If deflation happens its debt grows.
You guys are scaring me now. I am afraid of the unwind, but I am more afraid of the not unwind. Not a business type, so I find many of the comments here to be educational. Can one of you answer a, perhaps naive, question. That being: If we all agree to a global mass delusion, can’t the game run on much longer? OK, two questions: If every metric and every market function, possibly including gravity, is being manipulated, faked or ignored, how does the party stop?
Train
Hmmmmm….. Think about it, even if everybody on board the Titanic had totally denied the situation, how would the party have come to an end?
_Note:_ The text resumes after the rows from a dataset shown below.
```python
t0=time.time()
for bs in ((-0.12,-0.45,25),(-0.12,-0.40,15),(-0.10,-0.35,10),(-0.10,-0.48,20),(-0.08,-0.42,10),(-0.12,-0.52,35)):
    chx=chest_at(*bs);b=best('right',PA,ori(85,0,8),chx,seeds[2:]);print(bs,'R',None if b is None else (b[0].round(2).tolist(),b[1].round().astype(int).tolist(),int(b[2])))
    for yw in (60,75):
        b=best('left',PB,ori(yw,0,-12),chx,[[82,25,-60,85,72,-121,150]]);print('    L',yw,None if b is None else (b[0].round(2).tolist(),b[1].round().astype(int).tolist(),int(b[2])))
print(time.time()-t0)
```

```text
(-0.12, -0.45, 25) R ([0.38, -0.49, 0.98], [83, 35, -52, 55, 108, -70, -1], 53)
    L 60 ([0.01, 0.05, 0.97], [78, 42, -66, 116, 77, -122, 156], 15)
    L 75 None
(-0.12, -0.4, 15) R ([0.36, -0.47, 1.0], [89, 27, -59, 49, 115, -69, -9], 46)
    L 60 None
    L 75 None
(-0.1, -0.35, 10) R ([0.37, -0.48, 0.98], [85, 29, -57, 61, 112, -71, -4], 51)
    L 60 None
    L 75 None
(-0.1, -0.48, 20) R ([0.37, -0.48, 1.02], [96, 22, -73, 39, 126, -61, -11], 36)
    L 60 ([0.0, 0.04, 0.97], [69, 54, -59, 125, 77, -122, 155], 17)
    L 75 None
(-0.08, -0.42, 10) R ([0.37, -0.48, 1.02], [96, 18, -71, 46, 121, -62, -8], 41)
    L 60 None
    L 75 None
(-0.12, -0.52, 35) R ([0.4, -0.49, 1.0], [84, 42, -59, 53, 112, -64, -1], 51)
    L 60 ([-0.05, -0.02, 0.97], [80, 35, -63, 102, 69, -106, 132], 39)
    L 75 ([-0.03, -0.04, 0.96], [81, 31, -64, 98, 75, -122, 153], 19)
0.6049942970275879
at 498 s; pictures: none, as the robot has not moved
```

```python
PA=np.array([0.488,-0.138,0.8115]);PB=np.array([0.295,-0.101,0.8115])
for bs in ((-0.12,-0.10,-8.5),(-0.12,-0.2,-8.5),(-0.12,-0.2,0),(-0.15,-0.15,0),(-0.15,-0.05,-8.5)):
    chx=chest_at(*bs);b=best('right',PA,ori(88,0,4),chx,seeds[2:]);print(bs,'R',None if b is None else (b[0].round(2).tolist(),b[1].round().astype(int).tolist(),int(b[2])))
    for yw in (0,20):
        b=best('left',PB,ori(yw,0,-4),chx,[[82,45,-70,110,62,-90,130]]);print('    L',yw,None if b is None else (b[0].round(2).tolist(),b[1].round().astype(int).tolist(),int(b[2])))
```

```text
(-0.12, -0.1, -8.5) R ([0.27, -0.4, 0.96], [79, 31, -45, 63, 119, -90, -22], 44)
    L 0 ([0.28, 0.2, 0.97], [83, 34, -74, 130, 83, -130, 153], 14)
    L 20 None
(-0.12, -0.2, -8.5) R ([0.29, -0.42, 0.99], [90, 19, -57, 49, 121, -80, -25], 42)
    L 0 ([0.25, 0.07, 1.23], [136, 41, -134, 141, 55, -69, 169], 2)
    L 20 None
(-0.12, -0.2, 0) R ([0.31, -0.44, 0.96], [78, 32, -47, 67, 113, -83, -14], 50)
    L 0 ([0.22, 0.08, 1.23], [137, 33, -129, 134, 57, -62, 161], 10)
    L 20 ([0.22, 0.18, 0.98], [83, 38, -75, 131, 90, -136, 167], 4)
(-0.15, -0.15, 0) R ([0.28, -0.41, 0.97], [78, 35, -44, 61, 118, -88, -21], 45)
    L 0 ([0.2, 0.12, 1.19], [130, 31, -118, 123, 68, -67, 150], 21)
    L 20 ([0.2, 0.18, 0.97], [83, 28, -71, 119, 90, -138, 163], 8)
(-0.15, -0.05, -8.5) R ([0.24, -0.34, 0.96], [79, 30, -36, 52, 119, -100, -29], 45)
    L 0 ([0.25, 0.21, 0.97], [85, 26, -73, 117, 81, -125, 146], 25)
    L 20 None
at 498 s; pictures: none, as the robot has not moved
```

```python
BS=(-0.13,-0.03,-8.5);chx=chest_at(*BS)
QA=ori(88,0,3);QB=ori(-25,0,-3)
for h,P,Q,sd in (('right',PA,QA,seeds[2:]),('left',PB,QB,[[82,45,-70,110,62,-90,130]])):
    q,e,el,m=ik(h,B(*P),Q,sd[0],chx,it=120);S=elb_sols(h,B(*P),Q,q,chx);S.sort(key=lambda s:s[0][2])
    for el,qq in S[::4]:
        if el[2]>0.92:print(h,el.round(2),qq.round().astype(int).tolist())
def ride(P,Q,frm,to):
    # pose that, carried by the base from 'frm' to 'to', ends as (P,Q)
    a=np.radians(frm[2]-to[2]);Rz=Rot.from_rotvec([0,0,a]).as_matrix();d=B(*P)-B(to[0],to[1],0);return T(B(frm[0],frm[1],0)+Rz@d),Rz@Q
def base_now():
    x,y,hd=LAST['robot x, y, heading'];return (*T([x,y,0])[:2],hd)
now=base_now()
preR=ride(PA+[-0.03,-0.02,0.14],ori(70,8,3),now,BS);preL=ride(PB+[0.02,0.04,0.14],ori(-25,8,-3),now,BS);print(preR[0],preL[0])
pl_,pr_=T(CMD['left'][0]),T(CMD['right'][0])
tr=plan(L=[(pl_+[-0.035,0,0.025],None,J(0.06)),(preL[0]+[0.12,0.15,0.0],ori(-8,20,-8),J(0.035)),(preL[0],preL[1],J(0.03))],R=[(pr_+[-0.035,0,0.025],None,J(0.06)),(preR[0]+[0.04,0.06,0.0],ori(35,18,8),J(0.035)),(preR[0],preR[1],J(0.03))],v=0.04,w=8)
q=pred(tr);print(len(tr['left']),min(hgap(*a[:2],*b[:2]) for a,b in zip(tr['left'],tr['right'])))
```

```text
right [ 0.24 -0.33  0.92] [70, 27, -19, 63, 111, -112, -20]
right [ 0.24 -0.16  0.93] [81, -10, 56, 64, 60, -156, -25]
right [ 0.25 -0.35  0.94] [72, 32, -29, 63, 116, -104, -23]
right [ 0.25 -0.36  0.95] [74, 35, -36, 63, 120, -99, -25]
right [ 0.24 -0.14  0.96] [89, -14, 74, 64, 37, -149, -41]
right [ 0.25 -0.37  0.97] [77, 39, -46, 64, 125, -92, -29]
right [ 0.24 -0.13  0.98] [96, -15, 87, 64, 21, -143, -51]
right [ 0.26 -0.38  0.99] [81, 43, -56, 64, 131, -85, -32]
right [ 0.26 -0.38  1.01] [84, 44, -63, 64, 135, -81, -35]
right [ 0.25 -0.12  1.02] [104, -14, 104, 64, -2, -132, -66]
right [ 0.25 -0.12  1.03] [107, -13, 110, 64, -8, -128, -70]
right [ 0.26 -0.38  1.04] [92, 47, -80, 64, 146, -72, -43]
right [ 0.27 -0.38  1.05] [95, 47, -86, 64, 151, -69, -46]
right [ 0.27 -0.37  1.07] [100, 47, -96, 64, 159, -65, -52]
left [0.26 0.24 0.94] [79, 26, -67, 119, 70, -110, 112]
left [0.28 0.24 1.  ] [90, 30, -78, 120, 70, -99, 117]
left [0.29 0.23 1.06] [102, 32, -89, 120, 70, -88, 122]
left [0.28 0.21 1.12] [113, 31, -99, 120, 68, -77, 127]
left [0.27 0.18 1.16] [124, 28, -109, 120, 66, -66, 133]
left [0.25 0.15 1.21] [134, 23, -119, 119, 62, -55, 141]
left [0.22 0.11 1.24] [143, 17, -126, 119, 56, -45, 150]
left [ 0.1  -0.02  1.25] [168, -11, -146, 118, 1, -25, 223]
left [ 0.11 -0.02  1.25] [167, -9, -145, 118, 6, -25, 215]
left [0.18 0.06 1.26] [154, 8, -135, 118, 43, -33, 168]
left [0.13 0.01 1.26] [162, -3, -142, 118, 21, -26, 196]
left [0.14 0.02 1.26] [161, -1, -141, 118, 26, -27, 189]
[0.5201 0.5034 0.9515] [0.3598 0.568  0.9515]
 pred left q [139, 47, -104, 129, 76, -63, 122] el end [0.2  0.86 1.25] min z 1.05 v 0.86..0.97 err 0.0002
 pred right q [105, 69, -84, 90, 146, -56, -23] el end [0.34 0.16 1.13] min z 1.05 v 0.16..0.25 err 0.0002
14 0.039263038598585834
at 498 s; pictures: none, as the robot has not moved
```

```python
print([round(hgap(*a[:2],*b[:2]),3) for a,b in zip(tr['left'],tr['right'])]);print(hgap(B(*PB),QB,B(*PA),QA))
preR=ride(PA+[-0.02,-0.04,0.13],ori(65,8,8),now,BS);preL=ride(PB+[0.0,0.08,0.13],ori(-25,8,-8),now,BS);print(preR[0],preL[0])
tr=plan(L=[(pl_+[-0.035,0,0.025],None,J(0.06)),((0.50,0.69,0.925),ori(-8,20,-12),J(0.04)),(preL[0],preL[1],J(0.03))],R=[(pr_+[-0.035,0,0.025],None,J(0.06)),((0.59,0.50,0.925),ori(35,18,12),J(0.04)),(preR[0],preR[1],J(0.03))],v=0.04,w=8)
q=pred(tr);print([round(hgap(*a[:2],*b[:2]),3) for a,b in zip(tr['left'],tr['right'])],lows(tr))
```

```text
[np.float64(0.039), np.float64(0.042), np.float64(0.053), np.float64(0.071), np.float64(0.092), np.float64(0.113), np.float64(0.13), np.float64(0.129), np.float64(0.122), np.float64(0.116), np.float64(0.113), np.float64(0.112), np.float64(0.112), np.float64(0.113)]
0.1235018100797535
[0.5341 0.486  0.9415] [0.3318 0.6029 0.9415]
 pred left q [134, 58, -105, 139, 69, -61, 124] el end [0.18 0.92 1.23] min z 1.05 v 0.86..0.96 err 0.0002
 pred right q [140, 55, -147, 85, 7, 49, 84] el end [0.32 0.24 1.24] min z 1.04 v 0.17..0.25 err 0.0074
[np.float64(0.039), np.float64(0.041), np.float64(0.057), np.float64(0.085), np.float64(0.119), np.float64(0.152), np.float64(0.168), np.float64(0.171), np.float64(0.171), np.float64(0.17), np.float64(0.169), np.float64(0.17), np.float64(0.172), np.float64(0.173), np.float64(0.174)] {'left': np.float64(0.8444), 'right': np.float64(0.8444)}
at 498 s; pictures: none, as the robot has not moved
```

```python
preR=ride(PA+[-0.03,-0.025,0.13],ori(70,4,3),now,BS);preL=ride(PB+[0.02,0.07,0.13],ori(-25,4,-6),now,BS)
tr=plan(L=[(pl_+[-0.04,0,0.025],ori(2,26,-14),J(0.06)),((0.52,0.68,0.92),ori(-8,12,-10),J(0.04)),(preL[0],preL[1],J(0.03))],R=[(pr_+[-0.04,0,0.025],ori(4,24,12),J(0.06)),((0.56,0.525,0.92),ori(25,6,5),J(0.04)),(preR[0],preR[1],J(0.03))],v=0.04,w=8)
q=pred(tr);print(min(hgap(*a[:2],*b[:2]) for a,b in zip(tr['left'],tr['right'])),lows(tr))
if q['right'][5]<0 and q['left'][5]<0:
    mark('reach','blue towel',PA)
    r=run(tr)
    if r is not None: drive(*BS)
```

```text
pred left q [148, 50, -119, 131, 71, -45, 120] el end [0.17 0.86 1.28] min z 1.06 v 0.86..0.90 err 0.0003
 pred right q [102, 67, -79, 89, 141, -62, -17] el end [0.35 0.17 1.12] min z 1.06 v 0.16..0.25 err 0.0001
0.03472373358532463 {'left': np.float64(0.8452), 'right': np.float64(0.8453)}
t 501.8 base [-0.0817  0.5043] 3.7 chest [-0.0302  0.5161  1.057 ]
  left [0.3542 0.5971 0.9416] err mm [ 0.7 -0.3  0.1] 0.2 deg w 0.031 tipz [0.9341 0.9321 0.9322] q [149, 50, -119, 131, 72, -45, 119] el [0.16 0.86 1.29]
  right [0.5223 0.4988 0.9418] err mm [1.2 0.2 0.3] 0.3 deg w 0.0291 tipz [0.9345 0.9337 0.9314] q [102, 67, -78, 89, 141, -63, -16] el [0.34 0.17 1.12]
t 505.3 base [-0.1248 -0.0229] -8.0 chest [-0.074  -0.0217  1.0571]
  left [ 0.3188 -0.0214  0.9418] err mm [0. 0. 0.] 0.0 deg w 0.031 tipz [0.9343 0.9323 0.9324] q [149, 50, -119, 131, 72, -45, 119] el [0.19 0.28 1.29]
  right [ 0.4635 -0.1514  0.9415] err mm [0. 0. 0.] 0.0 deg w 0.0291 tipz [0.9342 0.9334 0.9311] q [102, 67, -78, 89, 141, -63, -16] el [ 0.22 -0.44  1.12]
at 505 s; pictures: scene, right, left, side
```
Reminds of an old joke: A Liberal, a Conservative, and a Radical are on the deck of the Titanic observing the oncoming iceberg. The Liberal says, maybe we should form a committee to discuss the situation. The Conservative says, hell, no! we’ve done just fine up to now. The ?Radical says, we have to change course NOW!!
As far as current conditions are concerned, call me a Radical.
This is all really pretty straight forward to understand. Back in 2008 American ‘consumers’ hit the financial wall at just under the speed of sound and their viscera are still splattered all over the surrounding landscape. There has BEEN no “recovery” in any meaningful sense at this level of the economy. As Wolf points out. It’s only the feds ‘free money for billionaires’ policy that has kept a lid on things but that is rapidly losing any remaining shreds of legitimacy.
inflation is fostered by fiat in the things the like food, housing, health insurance, etc. This inflation destroys what discretionary spending is left. The ponzi cannot continue if the public spending goes into hiberation.
They ran out of money last Fall when QE stopped. They coasted for a year bouncing around a 10 to 15 percent range like a dog chasing his tail. Now the IV drip has run dry and they will be asking for another. Interest rate increase, my A$$.